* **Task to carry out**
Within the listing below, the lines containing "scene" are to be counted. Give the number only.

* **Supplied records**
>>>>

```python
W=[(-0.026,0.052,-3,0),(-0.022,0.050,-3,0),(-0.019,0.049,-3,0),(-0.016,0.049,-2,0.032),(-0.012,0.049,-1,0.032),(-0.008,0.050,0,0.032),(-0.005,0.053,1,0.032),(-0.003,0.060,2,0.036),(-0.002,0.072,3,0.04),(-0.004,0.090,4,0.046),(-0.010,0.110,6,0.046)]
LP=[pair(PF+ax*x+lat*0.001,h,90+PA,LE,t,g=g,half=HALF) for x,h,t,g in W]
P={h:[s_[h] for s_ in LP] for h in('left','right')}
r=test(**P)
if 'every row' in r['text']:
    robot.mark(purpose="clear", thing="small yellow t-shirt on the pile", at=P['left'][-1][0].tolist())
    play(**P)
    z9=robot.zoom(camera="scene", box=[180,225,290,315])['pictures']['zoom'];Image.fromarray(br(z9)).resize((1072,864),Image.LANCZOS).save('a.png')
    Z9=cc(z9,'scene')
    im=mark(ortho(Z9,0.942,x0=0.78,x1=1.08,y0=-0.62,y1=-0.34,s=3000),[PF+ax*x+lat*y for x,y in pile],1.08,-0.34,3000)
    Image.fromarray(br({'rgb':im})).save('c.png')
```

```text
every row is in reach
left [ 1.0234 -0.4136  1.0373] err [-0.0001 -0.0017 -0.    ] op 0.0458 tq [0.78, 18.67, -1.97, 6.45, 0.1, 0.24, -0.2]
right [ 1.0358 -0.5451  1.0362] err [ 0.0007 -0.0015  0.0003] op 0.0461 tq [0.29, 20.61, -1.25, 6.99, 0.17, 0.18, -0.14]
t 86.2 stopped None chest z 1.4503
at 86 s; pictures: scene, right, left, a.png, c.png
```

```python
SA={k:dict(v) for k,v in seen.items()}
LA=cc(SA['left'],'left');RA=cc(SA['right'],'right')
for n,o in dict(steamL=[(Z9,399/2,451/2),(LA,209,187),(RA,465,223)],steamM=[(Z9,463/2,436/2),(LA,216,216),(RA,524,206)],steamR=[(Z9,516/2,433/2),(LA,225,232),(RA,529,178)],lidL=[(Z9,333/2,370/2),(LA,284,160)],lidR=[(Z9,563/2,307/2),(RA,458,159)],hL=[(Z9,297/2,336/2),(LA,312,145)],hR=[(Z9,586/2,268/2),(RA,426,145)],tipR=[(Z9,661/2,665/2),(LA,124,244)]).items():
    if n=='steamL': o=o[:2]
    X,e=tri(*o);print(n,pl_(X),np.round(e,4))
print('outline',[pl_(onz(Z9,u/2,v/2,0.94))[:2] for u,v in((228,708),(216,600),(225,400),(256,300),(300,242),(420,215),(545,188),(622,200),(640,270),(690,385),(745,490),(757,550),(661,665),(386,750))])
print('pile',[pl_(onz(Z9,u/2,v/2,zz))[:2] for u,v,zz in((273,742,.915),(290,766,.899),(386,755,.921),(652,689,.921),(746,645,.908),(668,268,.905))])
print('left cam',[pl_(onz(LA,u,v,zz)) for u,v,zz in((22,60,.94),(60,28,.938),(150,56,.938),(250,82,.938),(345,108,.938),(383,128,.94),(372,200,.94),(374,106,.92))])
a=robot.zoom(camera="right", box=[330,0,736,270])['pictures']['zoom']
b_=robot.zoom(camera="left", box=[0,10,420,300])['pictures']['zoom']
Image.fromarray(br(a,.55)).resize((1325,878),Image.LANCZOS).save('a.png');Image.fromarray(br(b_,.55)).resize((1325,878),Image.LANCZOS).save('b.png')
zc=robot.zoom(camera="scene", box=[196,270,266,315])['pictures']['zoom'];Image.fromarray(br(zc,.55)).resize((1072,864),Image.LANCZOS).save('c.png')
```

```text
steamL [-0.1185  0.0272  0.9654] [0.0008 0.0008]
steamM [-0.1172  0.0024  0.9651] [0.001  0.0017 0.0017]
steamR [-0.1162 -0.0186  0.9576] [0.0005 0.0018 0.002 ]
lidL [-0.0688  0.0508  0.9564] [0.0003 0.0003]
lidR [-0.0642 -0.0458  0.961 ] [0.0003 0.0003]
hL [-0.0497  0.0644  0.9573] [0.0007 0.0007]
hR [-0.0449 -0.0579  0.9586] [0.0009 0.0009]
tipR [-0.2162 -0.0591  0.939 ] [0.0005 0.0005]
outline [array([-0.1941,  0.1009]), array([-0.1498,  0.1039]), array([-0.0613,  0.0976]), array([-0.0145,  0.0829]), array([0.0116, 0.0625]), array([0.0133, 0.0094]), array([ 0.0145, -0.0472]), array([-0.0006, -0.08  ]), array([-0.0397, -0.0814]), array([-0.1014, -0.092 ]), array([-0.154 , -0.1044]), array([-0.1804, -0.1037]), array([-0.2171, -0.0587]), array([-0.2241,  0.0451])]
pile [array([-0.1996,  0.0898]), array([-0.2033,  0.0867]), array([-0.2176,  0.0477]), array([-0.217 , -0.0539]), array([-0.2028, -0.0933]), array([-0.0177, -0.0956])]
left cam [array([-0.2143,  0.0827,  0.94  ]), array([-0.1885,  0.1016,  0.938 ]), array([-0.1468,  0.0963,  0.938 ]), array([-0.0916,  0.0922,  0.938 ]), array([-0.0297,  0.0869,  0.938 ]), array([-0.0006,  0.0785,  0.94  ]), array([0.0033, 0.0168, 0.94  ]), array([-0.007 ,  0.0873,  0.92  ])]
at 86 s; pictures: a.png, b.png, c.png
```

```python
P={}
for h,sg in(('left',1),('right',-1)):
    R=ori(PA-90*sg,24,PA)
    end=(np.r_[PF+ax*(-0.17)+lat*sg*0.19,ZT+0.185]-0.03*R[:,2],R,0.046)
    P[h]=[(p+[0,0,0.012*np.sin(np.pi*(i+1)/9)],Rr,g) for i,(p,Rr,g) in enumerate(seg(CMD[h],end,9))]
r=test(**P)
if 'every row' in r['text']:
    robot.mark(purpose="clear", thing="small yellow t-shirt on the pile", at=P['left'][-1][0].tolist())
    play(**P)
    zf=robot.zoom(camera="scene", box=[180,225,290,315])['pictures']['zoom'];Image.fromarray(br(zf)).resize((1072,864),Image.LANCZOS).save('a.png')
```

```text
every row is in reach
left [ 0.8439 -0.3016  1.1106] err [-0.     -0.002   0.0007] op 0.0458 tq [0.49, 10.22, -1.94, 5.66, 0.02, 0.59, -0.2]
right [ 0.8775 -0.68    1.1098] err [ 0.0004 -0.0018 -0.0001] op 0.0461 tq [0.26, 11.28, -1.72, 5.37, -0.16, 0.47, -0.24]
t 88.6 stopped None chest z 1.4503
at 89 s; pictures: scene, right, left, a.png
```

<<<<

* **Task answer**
6